TU Berlin: Perspectives on the Global History/Histories of the Translocation of Cultural Assets

Stefanie Terp Stabsstelle Kommunikation, Events und Alumni
Technische Universität Berlin

    Translocations - TU Berlin’s research cluster headed by Professor Dr. Bénédicte Savoy and funded by the Leibniz Prize - hosts international conference from 5 until 7 December 2019

    "Art loot, art theft, scientific raids, trophy art, restitutions, large-scale purchasing campaigns, the history of collections and museums - translocation research is the historical examination of the forms and consequences of the translocation of cultural assets since antiquity. It supplements and deepens provenance research which has been increasingly moving into the realm of public consciousness in recent years,” says Professor Bénédicte Savoy, summarizing the content of the research conducted in the translocations cluster. Translocations is financed by funding from the Leibniz Prize, which was awarded to Bénédicte Savoy in 2016.
    At the start of the project’s third and final year, the translocations research team is hosting a conference with 20 international experts from Europe, Africa and the Americas to be held from 5 to 7 December 2019 in the Faculty Forum of the Architecture Building at Technische Universität Berlin. Drawing upon the latest research findings, the aim is to more closely examine and increase awareness of the phenomenon of the removal and appropriation of cultural assets with all the associated significance, traumas, discourses, techniques and representations.
    “I am looking forward immensely to the wide-ranging narrative perspectives of my international fellow academics - academics who research in a wide range of disciplines at universities and museums and who are arriving in Berlin from the Americas, Africa, Europe and Germany to discuss and explore translocation research with us,” enthuses Merten Lagartz, project coordinator of translocations.

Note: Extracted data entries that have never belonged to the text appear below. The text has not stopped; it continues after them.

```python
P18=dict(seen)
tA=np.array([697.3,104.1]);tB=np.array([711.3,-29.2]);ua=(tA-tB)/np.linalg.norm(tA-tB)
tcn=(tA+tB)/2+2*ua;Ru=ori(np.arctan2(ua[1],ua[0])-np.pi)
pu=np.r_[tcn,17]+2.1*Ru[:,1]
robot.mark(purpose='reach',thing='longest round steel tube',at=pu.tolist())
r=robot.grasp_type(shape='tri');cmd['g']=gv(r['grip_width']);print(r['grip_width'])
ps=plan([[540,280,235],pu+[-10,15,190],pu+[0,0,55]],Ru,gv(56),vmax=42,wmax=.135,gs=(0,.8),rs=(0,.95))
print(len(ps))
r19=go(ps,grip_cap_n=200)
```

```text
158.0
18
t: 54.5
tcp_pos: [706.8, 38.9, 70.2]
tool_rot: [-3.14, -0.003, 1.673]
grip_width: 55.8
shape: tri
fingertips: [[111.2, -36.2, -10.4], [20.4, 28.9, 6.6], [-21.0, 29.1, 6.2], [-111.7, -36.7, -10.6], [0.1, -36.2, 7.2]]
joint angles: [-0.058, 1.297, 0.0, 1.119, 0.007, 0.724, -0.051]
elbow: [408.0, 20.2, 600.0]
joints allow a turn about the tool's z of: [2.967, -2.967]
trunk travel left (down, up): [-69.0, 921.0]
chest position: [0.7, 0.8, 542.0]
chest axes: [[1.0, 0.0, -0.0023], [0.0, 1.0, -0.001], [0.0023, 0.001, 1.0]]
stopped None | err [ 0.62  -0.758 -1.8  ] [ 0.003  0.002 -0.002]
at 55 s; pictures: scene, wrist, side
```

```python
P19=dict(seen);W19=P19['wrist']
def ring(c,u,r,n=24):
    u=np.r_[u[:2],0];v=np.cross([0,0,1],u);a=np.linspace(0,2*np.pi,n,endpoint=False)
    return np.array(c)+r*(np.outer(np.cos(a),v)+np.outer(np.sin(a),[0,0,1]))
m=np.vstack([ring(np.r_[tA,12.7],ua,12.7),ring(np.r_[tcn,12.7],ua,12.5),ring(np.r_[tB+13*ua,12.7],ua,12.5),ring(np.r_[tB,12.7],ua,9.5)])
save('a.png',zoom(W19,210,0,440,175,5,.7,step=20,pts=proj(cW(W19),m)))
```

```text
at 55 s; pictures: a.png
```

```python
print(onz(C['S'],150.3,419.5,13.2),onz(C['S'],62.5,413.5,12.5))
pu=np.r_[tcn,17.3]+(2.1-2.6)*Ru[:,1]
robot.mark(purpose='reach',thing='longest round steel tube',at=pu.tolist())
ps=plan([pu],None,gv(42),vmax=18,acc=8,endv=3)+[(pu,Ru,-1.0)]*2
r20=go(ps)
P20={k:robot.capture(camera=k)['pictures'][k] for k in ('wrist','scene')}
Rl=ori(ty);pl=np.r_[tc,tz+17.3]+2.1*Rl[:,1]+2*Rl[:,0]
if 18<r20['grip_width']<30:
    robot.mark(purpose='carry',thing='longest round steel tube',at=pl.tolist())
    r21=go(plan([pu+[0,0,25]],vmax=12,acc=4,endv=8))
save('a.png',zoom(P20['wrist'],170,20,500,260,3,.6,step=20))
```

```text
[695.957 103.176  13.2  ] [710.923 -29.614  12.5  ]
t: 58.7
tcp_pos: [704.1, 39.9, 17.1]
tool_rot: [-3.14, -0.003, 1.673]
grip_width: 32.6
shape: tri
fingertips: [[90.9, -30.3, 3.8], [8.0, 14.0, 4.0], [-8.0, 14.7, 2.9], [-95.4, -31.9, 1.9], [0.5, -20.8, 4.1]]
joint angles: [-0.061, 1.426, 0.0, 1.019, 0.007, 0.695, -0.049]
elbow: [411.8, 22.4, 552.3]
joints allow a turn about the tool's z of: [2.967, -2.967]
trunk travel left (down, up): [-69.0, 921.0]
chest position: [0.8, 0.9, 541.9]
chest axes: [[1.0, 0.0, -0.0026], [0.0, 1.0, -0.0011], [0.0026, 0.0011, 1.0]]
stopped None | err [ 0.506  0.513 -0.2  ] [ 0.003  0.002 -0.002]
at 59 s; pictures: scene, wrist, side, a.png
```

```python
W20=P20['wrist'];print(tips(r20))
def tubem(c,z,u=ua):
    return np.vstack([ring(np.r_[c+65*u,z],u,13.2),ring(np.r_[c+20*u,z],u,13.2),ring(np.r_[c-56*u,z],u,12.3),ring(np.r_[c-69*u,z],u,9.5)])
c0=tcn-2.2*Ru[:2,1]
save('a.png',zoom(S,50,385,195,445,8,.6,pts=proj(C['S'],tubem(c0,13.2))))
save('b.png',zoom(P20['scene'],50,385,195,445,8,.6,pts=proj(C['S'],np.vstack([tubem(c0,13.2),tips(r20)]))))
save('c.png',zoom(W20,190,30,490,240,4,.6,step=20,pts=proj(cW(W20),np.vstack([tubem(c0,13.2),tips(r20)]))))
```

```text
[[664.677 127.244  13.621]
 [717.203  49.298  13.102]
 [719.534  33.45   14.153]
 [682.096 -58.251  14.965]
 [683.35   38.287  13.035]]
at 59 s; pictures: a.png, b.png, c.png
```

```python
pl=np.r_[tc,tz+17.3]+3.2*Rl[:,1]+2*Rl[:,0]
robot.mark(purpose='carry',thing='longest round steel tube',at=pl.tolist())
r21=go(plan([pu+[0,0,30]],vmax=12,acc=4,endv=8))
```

    Members of the media are warmly invited to attend the conference “Translocations. Historical Enquiries into the Displacement of Cultural Assets”
    When: 5 December, 14:00 until 7 December 2019, 13:30
    Where: TU Berlin, Straße des 17. Juni 152, 10623 Berlin, Architecture Building
    The event will be held in English. Admission is free of charge. No registration is required but the number of places available is limited.

    Conference overview
    The opening talk given by Professor Savoy (5.12.2019, 14:30) will illustrate the historical layers of the phenomenon of translocation and provide insight into the new academic discipline of translocation research. This will be followed by the first session entitled Translocations: Methods, Challenges and Research Structures, where researchers present methodological approaches drawing upon examples from the early modern period in Europe, South America and Africa.
    During Friday morning’s session, entitled Translocations and the Production of Knowledge, talks will be held exploring the locations, paths, concepts and key figures involved in the exchange of knowledge between German ethnology, a British-Indian collection and Russian state museums in the 19th and early 20th centuries. The afternoon session begins with perspectives regarding the changes to cultural assets themselves brought about by translocation. The panel discussion Translocation / Transformation of Object Meaning and Status addresses the dynamics of art loot covering the period from the 14th century until 1945 on the basis of sacred and military objects. The three case studies forming the basis of the session entitled The Space Left behind – Strategies for Dealing with Loss and Absence examine stolen archives, the founding of a museum in Africa and Asian murals in museums.
    Saturday morning is devoted to legal aspects of translocation research. The four concluding talks deal with legal and academic perspectives (Legal Perspectives, Developments and Frameworks); these topics are also addressed in the closing discussion commencing at 13:00.
    The conference language is English.

    The researchers
    The conference addresses a number of regions and periods and is hosted by five researchers closely connected to both the Chair for Modern Art History and the translocations cluster.
    Professor Dr. Meike Hopp (junior professor for digital provenance research at the Institute for Art History and Historical Urban Studies at TUB since November 2019 ) worked for many years at the Zentralinstitut für Kunstgeschichte in Munich and was part of the Taskforce Schwabinger Kunstfund, which was commissioned with the detailed examination and reappraisal of the array of art works discovered in 2010 in the home of art dealer Cornelius Gurlitt.
    After several years working as a researcher in China, Dr. Christine Howald (since November 2019 Staatliche Museen zu Berlin / Zentralarchiv und Museum für Asiatische Kunst) focused her research on the reappraisal of the European art market for East Asian artworks and supervised provenance research at the Chair for Modern Art History.
    Last year, cultural scientist Dr. Mareike Vennen presented the findings of Dinosaurier in Berlin, a research project closely associated with translocations. Working with Dr. Holger Stoecker and Dr. Ina Heumann in the Federal Ministry of Education and Research-funded joint research project involving HU, the Natural History Museum Berlin and TUB, she conducted research into the Berlin Brachiosaurus Brancai, one of the central pieces of the Natural History Museum’s collection which was translocated from the territory of present-day Tanzania to Berlin at the beginning of the last century as part of the Tendaguru expedition.
    As one of the post-doc fellows in the cluster, Dr. Robert Skwirblies supervises work on the emerging text anthology of translocations and researches the emergence of the concept of cultural heritage in Europe during the 18th and 19th centuries as part of his translocations case study.
    Merten Lagatz is translocations project coordinator and supervises work on the commenting of historical pictorial documents, which will form the basis of the research group’s second anthology to be published in the coming year.
    The 17 talks given during the conference will be published in the coming fall together with two anthologies on historical pictorial and text sources and will form the basis for the translocations series produced by the Chair for Modern Art History.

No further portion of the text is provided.